And that is exactly what it was. Down from the summit of the bowlder, through the fringe of bushes which surrounded its bald top, was being lowered a strong rope. Of course, there was little mysterious about it—even to Oriole's mind.
There was somebody up there letting down the rope. That the hidden summit of the huge rock made an excellent hiding place there could be no doubt. The girl jumped to the most natural conclusion without any hesitation.
"It's that Ridley!" she whispered. "That is where he hid the rope from Mudd and Shaffer! And he's dared come back to this side of the basin to get it. Oh, dear! if somebody was only here—even Teddy! What shall I do?"
There was still time for the girl to get away without Ridley being aware of her presence. But she could never ride to the ranch house for help, and bring a party here before the outlaw got away with the rope. No, indeed!
"He is going right to that prospect-hole to get the chest of silver, that is what he is going to do!" she decided. "And I can't stop him. Oh! I don't dare let him know I have spied on him."
She seized Molly's reins and hurried the pony to the nearest thicket that offered shelter for both her and the pony. From this spot she peered out at the descending rope. It coiled itself roughly at the foot of the rock—almost on the spot where Oriole had hoped to find her wrist watch.
"And maybe that mean old Ridley will find my watch," she thought anxiously. "Then I'll never see it again."
But now her interest in the watch was less than that she felt in the rope and its manipulator. For in a very few moments she saw that her suspicions were correct. It was Hank Ridley who had lowered the rope from the crown of the bowlder.
He appeared between the low brush hedge up there, and allowed the end of the rope to fall. Then, backing around, he came down the bowlder with great care. It was no easy descent.
Oriole wished she had some means of holding him prisoner up there. But there was no possibility of her doing that. She had no weapon with which to frighten Ridley. And, even if she had had a pistol, what would the outlaw be doing with his own firearm which she could very plainly see was in its holster at the back of his belt?
She wondered, too, where the rascal had left his horse. And where was the prospect-hole to which she believed the outlaw would take the long rope he had now secured?
"But I mean to find that out," thought Oriole with confidence. "I don't care how far it is away."
Ridley scrambled finally to the ground. From a clump of bushes he picked up his hat and coat. Then he coiled the heavy rope into a neat skein, tying it about the middle. When he shouldered it the rope dragged on the ground, and it seemed about all that he could carry.
"How will he ever make his horse carry such a weight?" murmured the girl, who knew something of the nature of cow ponies by this time. They do not like to be made beasts of burden. "I just wonder if that old mine is so very far away. That's where he is going, for sure."
Ridley started away toward the north. He did not seem, after all, to be looking for his horse. Oriole tied Molly in the scrub patch and followed Ridley. She could do this safely, for the outlaw would not be likely to look over his shoulder while he was dragging that heavy rope.
He entered a piece of wood that covered the easterly slope of the basin. When he was out of sight Oriole ran forward and entered the covert at the same place.

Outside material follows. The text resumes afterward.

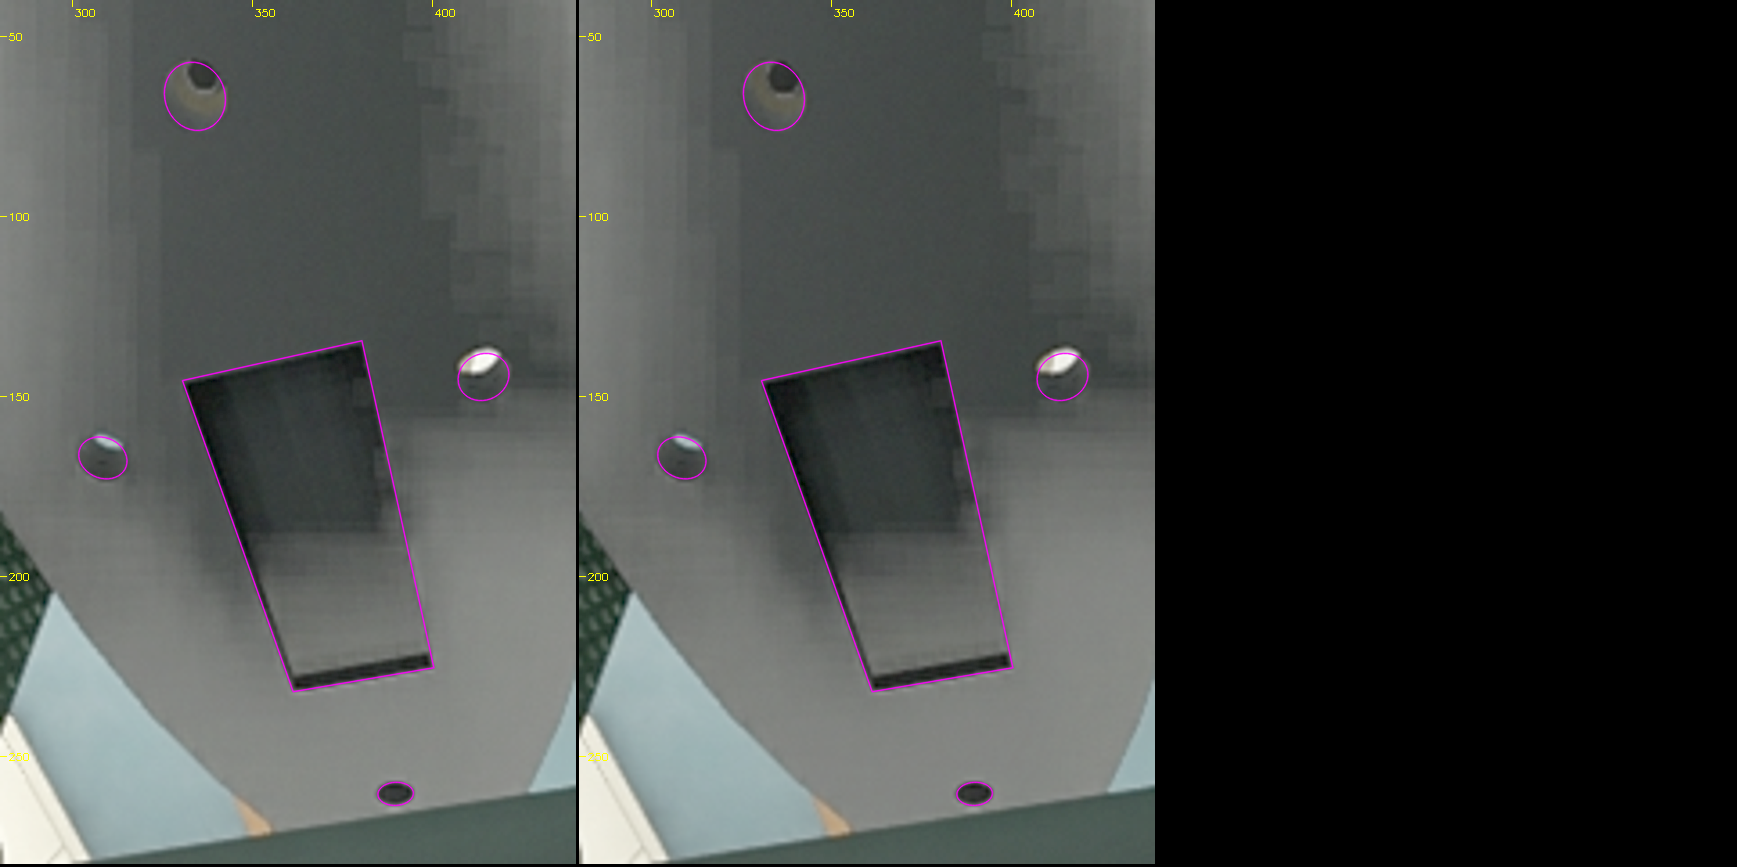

The dragged coil of rope made a plain trail for the girl to follow. In five minutes she came to a tiny clearing where the sod had been scraped off down to the subsoil of coarse sand and gravel. There were great mounds, too, of soil and splintered rocks that, she saw at once, had been brought out of a shaft that gaped in the middle of the patch of open.
The old prospect-hole!
Of course, she now understood, the shaft would be near by. That was why Shaffer was lurking in the vicinity when Ridley and Mudd had appeared with the Langdon twins. Ridley would not have hidden the rope far away from the old mine, for it was too heavy to carry.
And now what was the man about to do? The troubled Oriole watched anxiously, wondering all the time if she might not do something to make it impossible for him to recover the treasure which she believed was hidden in the bottom of the deep well.

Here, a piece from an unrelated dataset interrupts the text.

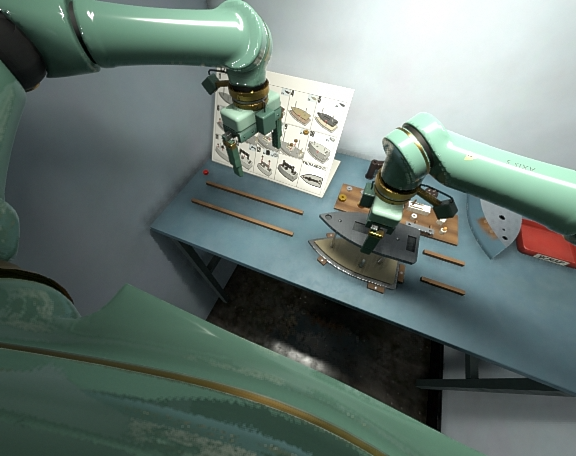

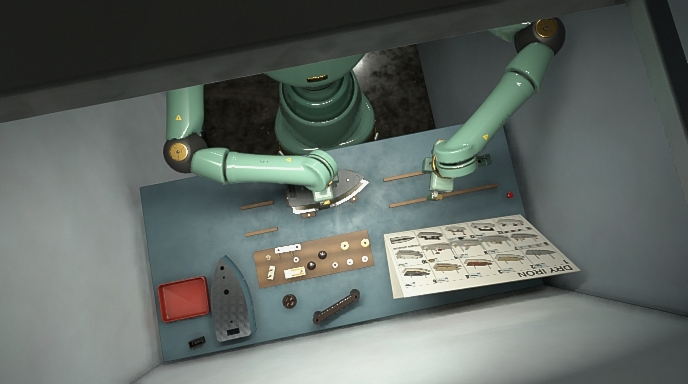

Oriole was actually in a situation of extreme danger, as well as in uncertainty of mind. If Hank Ridley found that she was spying on him the girl knew quite well that the desperado would punish her. He was a bad man, and he had shown by his attempt to abduct the Langdon twins that he feared neither the law nor the ranchmen of the vicinity.
Oriole was quite sure that she knew why the fellow was such a menace to society and why he was taking such chances with the law. She believed, as did Teddy Ford, that Ridley and his gang had robbed Harvey Langdon of the chest of silver and that Ridley was willing to take almost any chance to get the silver out of the country. It was very valuable, and, now that his companions had been captured, what was to prevent Ridley from getting all the benefit of the robbery of the ranch house for himself?
This was enough. Oriole had not to go beyond these facts to be sure that the man was desperate and that she was in peril.
She might have crept back through the wood, got her pony, and ridden away at once. She could reach the ranch before nightfall if she had any kind of luck at all. But, so doing, she knew she would be unable to get anybody to come up from the ranch until the next morning.
"Meanwhile," the girl told herself with good sense, "this fellow will drag out the treasure chest and hide it somewhere else, or else get clear away with it. Maybe he has got pack mules, or something, waiting for him. No! I just can't leave here till I know what he does with Mr. Langdon's silver plate."
Being quite unsuspicious of her watchfulness, or of being spied upon at all, Ridley proceeded to let the rope down into the shaft. Near by were the rotted timbers of an arrangement by which the original miners here had raised the dirt and rocks excavated in the prospect-hole. But across the mouth of the hole was now a comparatively green timber—one quite probably set here by Ridley and his mates the fall before. Ridley tied the end of the rope securely to this timber.
Although the rope was not knotted for hand- and foot-holds, Ridley seemed quite assured of his job when he let himself over the edge of the shaft. He did not even remove his boots, but braced his feet against the sides of the well as he went down.
The timber creaked more and more as he descended. Oriole waited and watched—desiring to go and peer down into the depths, and yet not daring to. At least, she did not dare until the timber stopped creaking and the rope gyrating.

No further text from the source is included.